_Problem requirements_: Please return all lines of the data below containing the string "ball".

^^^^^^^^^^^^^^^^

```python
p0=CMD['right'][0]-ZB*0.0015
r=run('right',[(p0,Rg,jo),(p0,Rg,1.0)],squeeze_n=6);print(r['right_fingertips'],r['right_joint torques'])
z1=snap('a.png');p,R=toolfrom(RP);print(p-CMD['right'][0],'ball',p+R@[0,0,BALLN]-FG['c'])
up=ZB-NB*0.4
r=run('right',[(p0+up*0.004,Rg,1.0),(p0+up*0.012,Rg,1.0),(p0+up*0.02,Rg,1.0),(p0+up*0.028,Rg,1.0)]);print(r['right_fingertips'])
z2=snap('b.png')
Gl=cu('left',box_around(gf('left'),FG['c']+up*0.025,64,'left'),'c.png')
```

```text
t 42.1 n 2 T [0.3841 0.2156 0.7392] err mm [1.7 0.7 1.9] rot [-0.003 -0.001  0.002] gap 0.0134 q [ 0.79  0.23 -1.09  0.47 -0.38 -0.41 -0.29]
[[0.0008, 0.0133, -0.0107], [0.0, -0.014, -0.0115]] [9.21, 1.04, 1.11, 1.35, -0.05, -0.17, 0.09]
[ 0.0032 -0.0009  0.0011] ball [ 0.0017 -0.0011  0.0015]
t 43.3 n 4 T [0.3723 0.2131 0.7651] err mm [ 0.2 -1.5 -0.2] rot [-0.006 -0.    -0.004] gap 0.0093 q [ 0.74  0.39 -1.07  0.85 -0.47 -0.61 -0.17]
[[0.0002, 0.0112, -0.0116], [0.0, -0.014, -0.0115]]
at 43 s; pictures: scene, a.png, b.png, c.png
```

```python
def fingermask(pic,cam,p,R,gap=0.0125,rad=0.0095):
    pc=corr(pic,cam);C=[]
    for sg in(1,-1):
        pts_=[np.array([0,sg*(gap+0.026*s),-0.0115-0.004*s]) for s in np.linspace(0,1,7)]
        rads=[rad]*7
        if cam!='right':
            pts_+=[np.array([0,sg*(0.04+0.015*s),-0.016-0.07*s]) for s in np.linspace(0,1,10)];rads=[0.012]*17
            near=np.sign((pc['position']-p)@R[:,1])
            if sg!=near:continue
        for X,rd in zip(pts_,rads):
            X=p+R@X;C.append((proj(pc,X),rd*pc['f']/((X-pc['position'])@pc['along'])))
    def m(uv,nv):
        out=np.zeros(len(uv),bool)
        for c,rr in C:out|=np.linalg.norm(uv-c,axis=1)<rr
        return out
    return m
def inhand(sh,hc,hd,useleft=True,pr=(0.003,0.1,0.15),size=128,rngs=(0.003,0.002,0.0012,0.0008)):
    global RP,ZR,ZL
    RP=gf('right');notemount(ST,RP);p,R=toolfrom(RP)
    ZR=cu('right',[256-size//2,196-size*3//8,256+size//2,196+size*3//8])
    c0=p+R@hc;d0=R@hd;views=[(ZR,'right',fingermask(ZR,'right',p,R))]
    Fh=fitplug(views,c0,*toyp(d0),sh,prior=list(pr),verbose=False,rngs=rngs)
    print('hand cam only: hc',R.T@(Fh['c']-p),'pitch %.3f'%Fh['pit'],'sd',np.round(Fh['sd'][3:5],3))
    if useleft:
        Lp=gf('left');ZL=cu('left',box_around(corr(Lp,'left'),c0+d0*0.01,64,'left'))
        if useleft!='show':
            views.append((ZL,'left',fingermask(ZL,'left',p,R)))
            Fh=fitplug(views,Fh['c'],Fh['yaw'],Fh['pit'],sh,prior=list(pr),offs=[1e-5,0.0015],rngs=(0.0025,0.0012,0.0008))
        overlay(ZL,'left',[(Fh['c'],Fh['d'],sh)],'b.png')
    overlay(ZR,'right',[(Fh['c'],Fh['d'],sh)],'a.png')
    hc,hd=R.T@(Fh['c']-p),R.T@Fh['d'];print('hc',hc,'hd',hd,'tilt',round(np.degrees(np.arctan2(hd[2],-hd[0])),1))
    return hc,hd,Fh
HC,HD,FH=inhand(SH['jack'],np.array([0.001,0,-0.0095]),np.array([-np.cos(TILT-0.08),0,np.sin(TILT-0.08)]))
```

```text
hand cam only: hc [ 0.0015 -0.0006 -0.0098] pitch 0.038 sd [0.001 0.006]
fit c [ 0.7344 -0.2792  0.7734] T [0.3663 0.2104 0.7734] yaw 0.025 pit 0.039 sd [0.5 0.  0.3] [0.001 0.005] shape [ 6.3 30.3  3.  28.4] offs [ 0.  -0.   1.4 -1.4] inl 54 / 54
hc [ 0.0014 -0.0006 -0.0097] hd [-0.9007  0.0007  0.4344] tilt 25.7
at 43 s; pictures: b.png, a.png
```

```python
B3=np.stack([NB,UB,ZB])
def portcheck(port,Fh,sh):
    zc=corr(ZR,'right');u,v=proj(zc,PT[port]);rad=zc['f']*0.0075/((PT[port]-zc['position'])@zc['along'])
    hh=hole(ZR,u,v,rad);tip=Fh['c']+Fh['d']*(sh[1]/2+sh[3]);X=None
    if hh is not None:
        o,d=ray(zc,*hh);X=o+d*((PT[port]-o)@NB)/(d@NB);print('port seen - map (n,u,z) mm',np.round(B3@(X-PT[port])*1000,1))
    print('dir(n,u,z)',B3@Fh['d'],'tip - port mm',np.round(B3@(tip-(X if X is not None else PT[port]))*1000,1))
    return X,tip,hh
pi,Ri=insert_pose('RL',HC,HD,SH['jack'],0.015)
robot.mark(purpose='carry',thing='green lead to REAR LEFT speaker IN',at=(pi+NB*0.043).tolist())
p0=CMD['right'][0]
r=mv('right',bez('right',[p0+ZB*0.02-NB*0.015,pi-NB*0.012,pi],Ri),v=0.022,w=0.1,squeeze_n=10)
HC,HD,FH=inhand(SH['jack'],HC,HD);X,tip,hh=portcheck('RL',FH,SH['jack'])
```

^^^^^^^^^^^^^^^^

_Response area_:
z1=snap('a.png');p,R=toolfrom(RP);print(p-CMD['right'][0],'ball',p+R@[0,0,BALLN]-FG['c'])
[ 0.0032 -0.0009  0.0011] ball [ 0.0017 -0.0011  0.0015]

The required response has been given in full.